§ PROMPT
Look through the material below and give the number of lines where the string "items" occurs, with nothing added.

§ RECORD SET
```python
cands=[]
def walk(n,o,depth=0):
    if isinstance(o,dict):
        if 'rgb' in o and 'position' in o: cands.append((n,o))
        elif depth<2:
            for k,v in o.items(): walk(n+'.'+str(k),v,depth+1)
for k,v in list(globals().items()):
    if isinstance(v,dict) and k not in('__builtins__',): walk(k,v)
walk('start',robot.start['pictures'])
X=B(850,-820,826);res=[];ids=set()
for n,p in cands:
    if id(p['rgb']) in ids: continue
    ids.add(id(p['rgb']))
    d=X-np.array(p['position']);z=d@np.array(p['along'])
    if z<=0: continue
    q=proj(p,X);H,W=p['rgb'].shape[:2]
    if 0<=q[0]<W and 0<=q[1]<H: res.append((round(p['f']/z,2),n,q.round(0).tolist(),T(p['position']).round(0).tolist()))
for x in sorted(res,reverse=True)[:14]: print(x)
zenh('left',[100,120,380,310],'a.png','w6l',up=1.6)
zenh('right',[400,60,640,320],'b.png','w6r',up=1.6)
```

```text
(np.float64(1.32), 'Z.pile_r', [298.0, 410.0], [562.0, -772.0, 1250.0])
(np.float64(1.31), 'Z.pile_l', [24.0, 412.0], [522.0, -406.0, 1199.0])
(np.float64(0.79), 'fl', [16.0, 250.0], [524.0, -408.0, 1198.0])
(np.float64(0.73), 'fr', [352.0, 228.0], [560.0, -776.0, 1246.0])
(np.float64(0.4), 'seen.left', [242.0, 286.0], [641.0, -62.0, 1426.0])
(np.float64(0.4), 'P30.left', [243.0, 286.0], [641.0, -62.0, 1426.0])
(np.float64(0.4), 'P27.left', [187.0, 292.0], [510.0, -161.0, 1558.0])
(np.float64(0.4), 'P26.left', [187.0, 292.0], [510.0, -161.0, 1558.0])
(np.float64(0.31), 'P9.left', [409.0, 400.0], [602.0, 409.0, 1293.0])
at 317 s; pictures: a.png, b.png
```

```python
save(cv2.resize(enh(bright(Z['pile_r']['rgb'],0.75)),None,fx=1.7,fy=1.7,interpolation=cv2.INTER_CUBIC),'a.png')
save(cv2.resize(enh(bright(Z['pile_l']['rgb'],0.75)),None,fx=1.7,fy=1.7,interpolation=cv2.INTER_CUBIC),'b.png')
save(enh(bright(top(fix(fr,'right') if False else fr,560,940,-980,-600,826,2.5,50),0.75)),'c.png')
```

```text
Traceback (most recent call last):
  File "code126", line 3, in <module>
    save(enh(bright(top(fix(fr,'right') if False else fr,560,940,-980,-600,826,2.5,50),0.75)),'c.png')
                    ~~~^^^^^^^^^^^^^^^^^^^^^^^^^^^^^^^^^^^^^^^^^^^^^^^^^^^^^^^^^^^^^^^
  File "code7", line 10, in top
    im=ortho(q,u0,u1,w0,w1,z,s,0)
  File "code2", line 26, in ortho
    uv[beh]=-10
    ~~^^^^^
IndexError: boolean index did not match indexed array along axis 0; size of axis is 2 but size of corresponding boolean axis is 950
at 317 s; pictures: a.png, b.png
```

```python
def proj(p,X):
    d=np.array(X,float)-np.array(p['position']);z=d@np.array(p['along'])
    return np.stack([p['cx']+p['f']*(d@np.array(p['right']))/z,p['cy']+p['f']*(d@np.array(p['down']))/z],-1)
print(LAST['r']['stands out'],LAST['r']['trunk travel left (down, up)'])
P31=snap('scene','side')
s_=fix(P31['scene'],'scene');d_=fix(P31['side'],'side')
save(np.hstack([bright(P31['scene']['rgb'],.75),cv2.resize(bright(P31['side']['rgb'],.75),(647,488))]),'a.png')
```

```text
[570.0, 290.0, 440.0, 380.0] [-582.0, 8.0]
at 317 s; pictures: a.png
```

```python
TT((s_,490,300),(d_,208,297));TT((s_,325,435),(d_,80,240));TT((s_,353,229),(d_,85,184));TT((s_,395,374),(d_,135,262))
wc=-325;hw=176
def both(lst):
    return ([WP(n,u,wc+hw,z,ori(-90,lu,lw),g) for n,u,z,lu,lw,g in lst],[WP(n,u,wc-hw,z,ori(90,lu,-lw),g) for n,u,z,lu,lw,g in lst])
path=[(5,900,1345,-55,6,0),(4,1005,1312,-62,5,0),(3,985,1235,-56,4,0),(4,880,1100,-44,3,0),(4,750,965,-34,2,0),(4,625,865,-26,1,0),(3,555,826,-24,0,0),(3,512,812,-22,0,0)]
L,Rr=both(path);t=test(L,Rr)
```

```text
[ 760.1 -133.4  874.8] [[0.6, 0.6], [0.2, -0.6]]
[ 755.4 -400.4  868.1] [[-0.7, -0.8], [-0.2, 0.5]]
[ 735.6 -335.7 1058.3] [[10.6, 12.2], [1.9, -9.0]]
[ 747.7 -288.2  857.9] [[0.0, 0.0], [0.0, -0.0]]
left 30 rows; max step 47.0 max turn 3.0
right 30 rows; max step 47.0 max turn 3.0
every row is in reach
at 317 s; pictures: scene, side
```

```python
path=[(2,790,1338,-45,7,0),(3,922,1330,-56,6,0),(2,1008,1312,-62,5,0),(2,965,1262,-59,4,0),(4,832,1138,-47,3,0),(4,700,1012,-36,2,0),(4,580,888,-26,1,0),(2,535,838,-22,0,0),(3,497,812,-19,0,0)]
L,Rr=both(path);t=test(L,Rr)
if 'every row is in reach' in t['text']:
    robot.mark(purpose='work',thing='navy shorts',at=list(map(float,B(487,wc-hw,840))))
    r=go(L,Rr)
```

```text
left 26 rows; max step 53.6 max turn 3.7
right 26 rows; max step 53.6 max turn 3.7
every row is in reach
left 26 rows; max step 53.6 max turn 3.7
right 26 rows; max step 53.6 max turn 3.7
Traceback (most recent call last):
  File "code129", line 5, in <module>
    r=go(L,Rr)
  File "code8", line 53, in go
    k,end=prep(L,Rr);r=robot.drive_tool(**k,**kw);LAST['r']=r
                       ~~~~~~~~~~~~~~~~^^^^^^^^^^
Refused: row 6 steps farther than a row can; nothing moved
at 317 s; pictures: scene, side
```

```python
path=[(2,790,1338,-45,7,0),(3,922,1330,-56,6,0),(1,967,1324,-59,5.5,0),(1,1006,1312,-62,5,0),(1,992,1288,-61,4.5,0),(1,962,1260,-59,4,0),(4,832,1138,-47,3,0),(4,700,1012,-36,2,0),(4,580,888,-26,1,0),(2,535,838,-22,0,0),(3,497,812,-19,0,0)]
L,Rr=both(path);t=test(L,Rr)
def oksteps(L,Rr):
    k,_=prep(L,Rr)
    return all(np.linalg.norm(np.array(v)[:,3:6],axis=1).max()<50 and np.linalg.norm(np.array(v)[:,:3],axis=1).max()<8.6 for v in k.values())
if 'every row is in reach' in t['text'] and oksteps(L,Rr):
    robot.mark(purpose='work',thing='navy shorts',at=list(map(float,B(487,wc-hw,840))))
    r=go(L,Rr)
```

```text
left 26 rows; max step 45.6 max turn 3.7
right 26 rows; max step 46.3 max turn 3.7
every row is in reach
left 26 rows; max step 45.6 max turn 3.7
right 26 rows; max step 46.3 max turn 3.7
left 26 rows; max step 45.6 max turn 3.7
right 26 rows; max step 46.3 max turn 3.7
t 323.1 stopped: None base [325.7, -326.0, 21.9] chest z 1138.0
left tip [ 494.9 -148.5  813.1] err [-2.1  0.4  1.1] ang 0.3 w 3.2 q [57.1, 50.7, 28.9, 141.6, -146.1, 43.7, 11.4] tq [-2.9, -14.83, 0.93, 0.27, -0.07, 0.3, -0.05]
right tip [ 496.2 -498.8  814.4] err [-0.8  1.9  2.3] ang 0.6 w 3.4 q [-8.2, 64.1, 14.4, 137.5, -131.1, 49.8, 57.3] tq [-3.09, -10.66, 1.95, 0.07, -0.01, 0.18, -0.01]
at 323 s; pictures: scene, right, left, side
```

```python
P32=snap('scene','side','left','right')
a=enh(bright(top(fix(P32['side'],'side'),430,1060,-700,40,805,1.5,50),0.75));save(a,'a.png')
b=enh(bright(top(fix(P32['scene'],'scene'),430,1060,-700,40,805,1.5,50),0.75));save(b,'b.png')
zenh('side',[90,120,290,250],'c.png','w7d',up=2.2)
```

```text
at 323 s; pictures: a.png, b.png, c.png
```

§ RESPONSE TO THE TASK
2